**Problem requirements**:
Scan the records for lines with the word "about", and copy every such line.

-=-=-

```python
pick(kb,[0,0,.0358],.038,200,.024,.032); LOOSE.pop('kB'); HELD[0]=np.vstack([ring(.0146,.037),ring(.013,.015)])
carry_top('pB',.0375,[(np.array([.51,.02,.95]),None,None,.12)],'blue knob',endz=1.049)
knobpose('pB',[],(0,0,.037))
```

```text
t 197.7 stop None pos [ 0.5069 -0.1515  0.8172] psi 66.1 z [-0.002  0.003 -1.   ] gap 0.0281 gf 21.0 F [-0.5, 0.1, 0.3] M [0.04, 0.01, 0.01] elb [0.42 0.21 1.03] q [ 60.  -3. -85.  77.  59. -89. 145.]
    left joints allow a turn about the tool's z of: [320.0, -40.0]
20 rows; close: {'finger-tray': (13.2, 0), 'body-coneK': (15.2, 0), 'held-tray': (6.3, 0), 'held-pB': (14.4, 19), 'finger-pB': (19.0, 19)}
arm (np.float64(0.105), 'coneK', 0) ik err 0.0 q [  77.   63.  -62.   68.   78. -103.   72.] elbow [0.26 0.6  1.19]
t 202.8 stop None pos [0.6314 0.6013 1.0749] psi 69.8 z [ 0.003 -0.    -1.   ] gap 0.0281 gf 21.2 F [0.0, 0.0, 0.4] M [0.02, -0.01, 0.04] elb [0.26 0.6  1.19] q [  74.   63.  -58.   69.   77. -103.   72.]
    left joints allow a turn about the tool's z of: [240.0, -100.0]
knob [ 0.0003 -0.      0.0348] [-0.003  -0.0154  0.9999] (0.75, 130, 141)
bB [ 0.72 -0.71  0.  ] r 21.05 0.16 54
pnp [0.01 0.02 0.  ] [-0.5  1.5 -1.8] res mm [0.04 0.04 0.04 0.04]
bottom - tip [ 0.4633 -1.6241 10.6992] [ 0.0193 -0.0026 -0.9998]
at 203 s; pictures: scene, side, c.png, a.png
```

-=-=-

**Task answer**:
    left joints allow a turn about the tool's z of: [320.0, -40.0]
    left joints allow a turn about the tool's z of: [240.0, -100.0]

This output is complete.